Veterans are perhaps the population most at risk for suicide, even in the best of times. According to most national estimates, there are 22 veteran suicides a day in the U.S. Deployed veterans serving in either Iraq or Afghanistan had a suicide risk 41% higher than the average population. Even more intriguingly, non-deployed veterans had a 61% greater risk of committing suicide than the average person.
It is also worth noting that economic and other conditions since 2008 have actually worsened for many people—from the overhang of the global recession to a flat recovery.
COVID-19 was just a piece of icing on an already overburdened cake.
Using cannabis to help relieve some of these symptoms seems like a very sane, logical, and increasingly legal option.
Global Scare Tactics and Propaganda
While it is unsurprising that UNODC would produce this kind of report, even after the UN moved cannabis to a list of less dangerous drugs, including an apparent parroting of highly suspect U.S. government data, it is a telling development.

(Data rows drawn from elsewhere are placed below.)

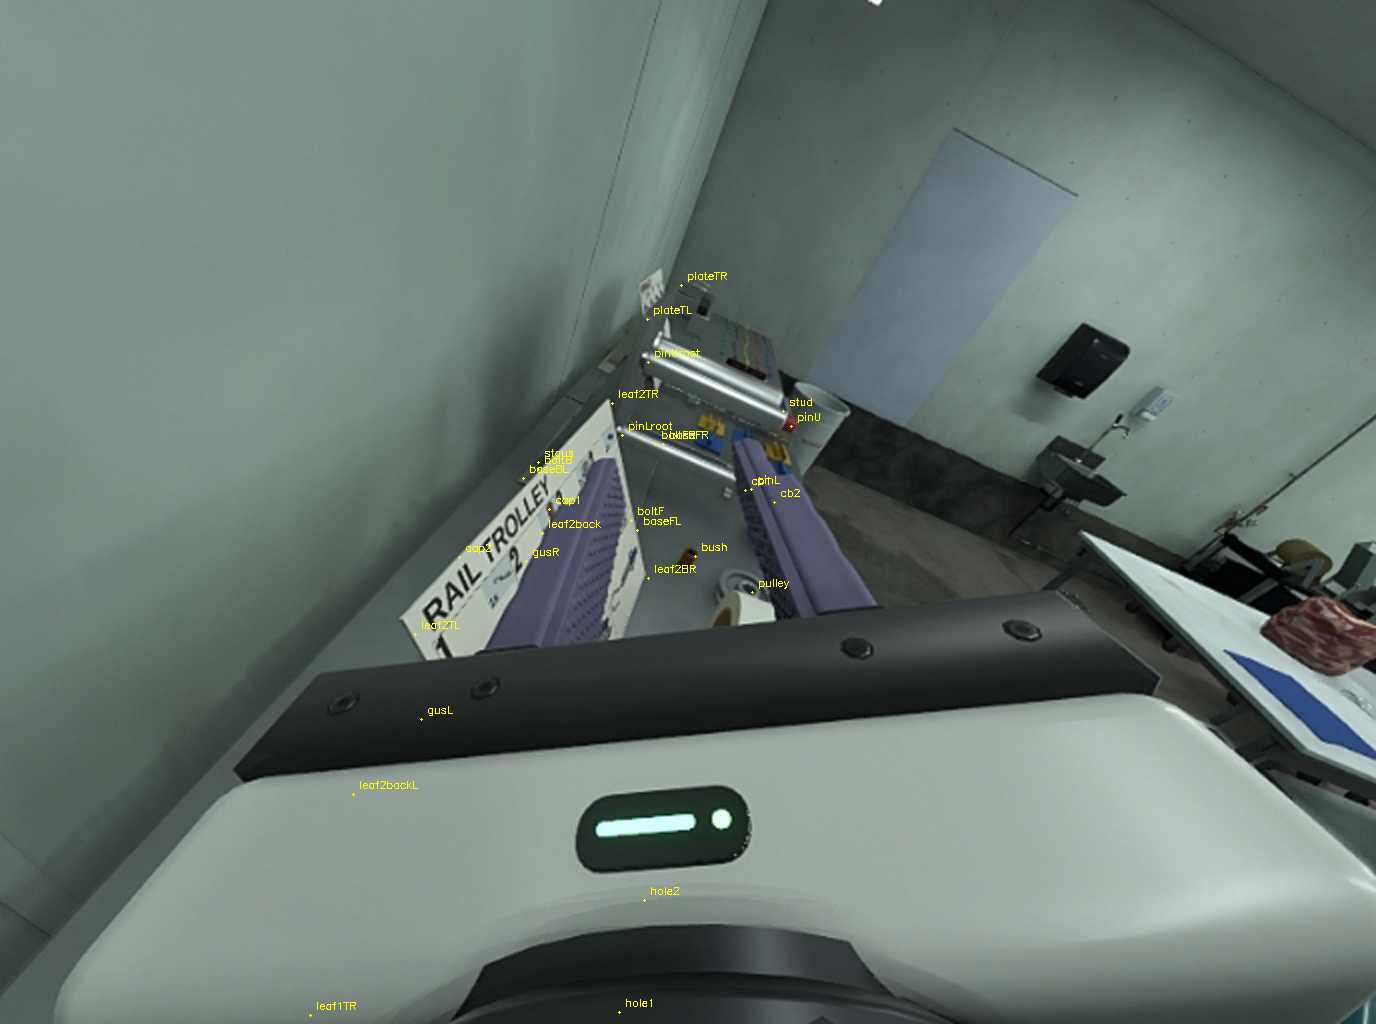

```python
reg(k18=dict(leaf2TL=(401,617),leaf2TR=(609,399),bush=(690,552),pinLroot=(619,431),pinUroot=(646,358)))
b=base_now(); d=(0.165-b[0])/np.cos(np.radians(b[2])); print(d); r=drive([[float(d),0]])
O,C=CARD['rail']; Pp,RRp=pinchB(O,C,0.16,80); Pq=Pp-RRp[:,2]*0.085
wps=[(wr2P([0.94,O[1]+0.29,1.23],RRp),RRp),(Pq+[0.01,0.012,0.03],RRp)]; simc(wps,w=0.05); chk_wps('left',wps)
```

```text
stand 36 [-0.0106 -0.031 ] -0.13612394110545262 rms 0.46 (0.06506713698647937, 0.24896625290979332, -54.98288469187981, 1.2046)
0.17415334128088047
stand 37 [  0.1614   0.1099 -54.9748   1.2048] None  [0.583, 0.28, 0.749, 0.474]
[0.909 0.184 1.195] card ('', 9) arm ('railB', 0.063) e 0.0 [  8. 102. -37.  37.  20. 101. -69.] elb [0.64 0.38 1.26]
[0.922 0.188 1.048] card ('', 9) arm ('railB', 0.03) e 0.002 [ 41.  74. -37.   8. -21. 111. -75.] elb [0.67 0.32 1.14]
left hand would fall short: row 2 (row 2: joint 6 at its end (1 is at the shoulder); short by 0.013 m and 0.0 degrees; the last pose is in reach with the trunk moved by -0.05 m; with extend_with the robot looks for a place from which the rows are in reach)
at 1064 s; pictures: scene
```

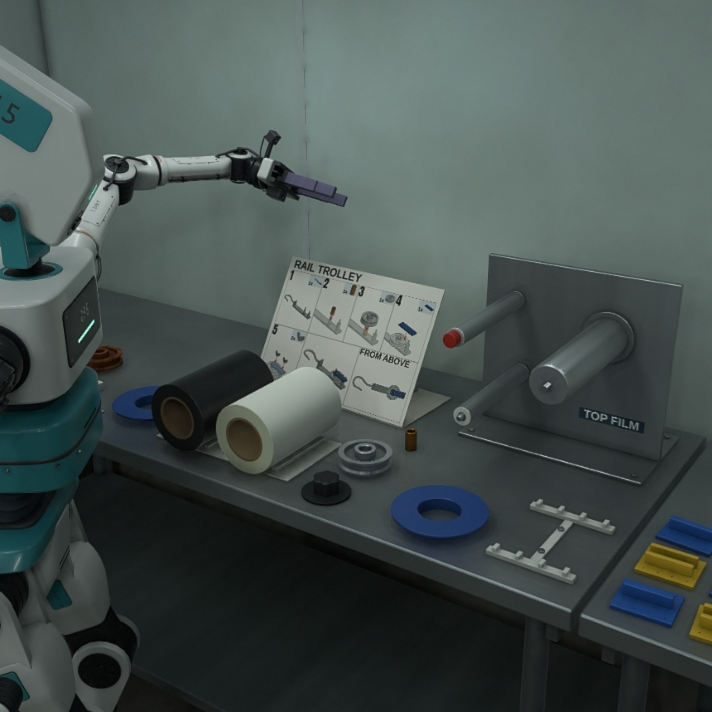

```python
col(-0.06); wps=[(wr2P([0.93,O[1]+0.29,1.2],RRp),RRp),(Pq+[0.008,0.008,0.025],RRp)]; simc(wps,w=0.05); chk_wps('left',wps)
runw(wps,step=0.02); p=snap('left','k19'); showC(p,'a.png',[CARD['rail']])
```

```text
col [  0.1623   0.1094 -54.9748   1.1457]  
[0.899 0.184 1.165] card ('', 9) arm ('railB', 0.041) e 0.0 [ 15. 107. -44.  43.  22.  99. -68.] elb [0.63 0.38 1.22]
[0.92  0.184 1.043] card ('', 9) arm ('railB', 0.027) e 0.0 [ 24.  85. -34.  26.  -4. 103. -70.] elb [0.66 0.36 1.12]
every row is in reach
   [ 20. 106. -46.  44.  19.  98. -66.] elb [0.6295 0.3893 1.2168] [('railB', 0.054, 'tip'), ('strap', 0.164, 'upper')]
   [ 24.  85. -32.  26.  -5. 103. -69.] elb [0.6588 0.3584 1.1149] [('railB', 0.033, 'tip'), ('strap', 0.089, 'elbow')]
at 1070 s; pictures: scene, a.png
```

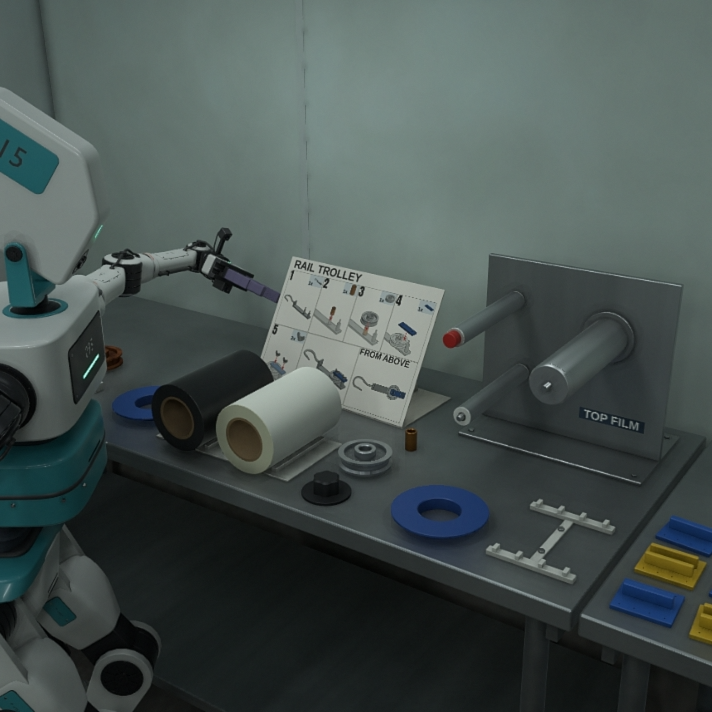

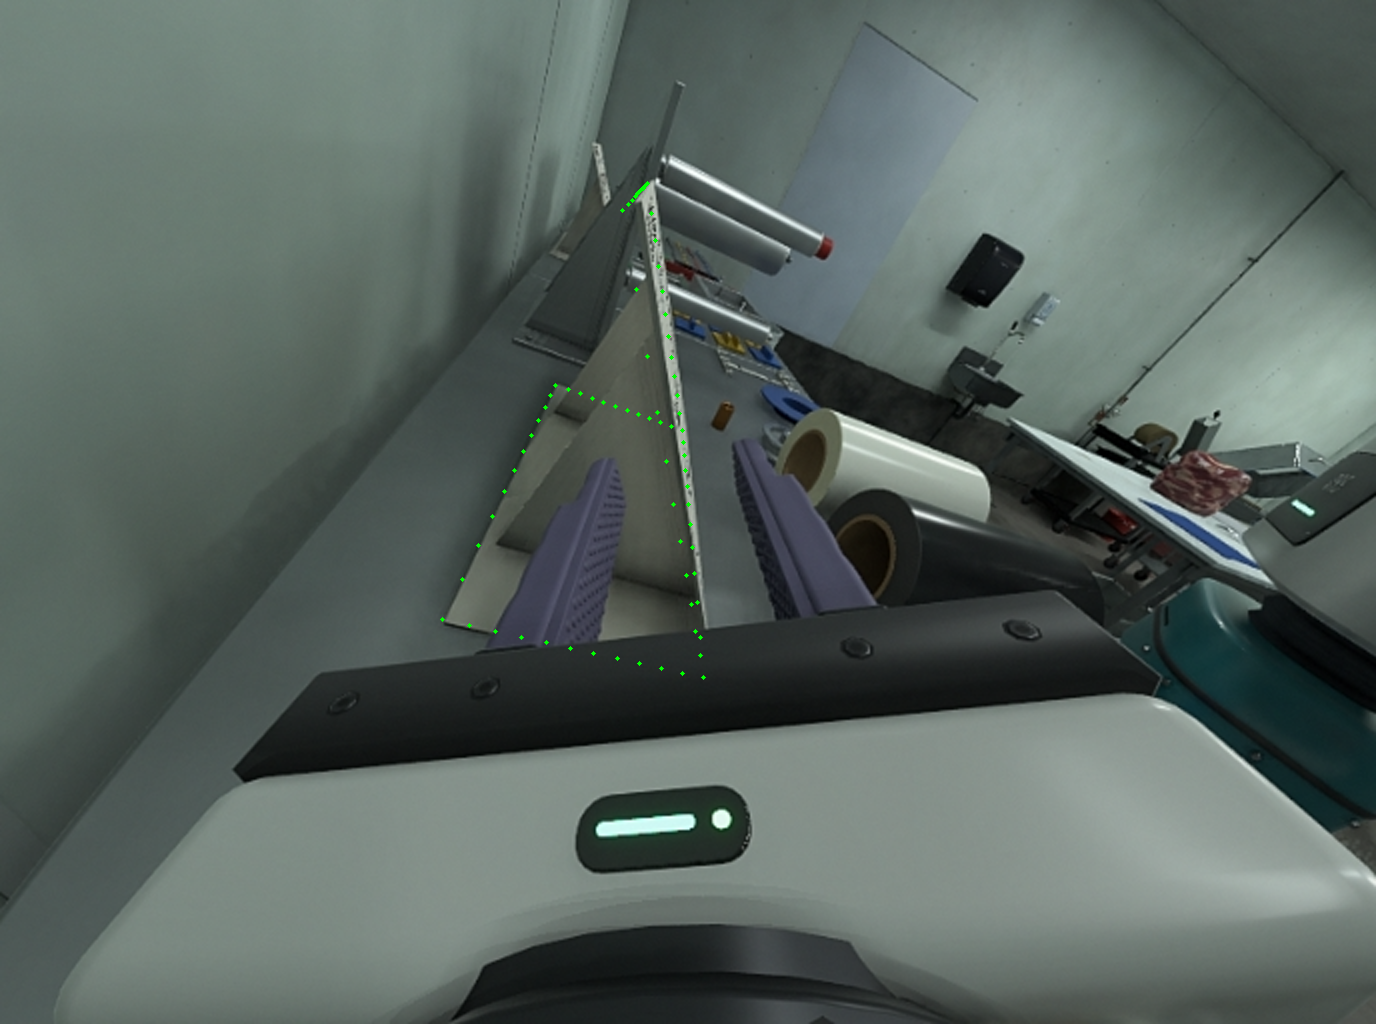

This is the same kind of distortion and misapplied association that dragged prohibition out as long as it has.
Using a drug’s legalization combined with a disastrously disconnecting event like a global Pandemic to make unfounded associations about cannabis use is disingenuous to say the least.
To appear to parrot a U.S. national study which reached similar conclusions while being equally light on the data and association front is just another sign that the UN is still overwhelmingly influenced by U.S. policymakers—and anti-reform ones at that—who will stop at nothing to try and halt the green tide of change.